La teología de la Iglesia
Católica
La respuesta que se dio estaba comprometida.
Había contestado que en cierta manera la muerte de Dios estaba en que no
había intervenido para bajar al Hijo de la cruz. Al Padre no convertirse en
“paternalista”, en ese sentido, podría decirse que el Padre había muerto. Pero
que la muerte era la experiencia del Hijo, en su naturaleza humana. El padre
estaba expectante respecto a la obediencia y cumplimiento de su Hijo, en el
sentido histórico y de Revelación a la humanidad, más no en el sentido
intrínseco de la propia Trinidad, porque “El
que me ha visto, ha visto al Padre. ¿No
crees que yo estoy en el Padre y que el Padre está en mí? Las palabras que digo
no son mías: el Padre que habita en mí es el que hace las obras. Créanme: yo
estoy en el Padre y el Padre está en mí” (Jn. 14, 9-11).
El profesor comenzó a llevar la conversación para que precisara la idea,
porque, ciertamente, podría estar en caminos fronterizos de la herejía. No era
fácil. Todo lo contrario. Incluso de ahí dependía mi realidad académica, justo
a esas alturas. Estas cosas se comprenden después y dan un susto de suspensión,
que en mirada retrospectiva llevan a dudar de la certeza en la respuesta dada.
De ahí el susto.
La clave, sin embargo, está en el amor de Dios por el hombre. Ya que “Dios, que es rico en misericordia, por el
gran amor con que nos amó, precisamente cuando estábamos muertos a causa de
nuestros pecados, nos hizo revivir con Cristo — ¡ustedes han sido salvados
gratuitamente!— y con Cristo Jesús nos resucitó y nos hizo reinar con él en el
cielo. Así, Dios ha querido demostrar a los tiempos futuros la inmensa riqueza
de su gracia por el amor que nos tiene en Cristo Jesús” (Ef. 2, 4-7).

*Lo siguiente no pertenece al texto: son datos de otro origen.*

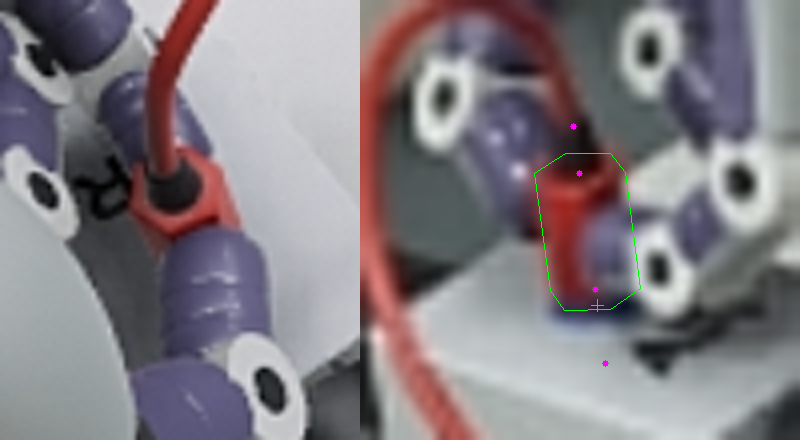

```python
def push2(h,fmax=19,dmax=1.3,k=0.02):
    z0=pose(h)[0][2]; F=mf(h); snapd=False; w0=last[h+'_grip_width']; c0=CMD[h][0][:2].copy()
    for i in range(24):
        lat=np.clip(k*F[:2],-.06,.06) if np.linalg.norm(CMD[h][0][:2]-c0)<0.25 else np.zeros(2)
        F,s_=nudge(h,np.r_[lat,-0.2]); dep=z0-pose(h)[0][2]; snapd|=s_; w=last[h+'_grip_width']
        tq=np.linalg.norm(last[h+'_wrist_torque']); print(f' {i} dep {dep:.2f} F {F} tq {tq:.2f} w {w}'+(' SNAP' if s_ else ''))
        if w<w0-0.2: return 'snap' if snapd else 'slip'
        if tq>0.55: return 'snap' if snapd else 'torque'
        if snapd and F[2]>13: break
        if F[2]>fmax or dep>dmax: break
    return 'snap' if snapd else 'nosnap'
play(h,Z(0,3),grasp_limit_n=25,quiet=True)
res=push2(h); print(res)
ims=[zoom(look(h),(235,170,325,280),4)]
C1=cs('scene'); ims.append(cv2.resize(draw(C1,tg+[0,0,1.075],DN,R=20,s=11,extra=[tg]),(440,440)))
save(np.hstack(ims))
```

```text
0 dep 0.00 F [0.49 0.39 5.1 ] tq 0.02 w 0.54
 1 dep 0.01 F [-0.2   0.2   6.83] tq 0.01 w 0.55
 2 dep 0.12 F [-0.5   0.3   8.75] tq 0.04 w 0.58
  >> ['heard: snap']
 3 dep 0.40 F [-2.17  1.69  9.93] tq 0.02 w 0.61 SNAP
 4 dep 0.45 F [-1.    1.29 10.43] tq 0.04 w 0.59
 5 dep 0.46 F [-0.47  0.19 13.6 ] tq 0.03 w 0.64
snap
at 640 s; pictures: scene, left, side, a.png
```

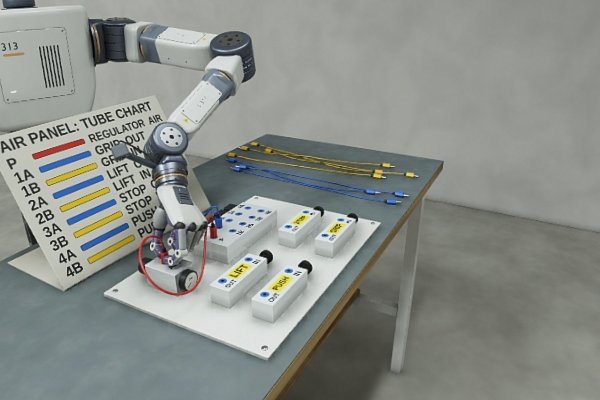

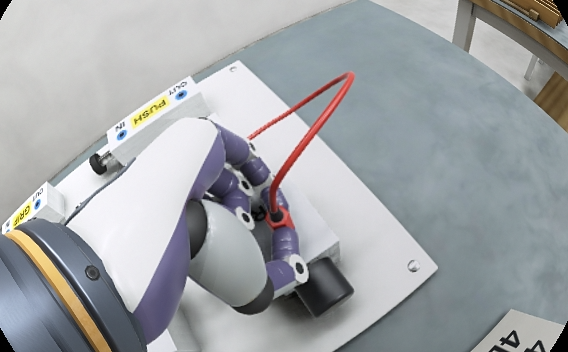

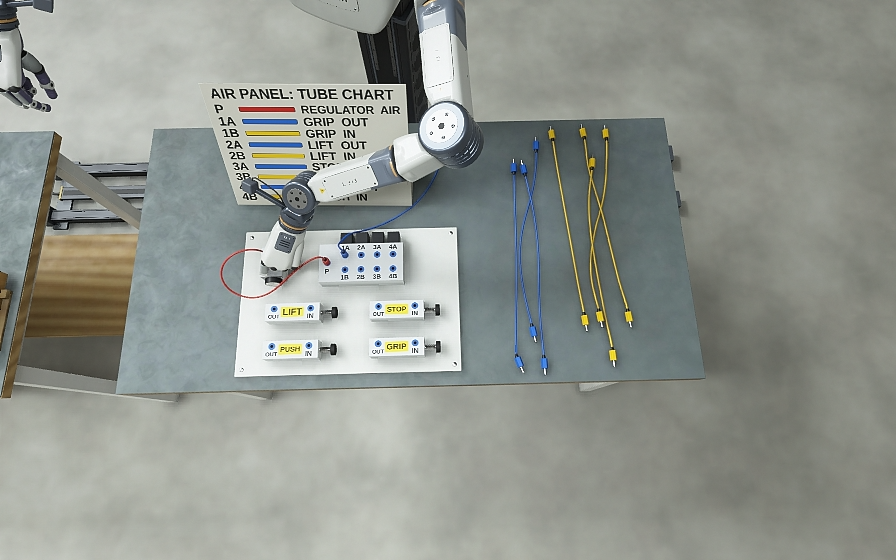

Precisamente, porque Dios, que «habita una luz inaccesible» (1 Tes. 6, 16) habla a la vez al hombre con el lenguaje de todo el
cosmos: «en efecto, desde la creación del
mundo, lo invisible de Dios, su eterno poder y divinidad, son conocidos
mediante las obras» (Rom. 1, 20) Pero que, no es aún «visión del Padre», ya que «a
Dios nadie lo ha visto», sino a través «de
el Hijo unigénito que está en el seno del Padre, ése le ha dado a conocer»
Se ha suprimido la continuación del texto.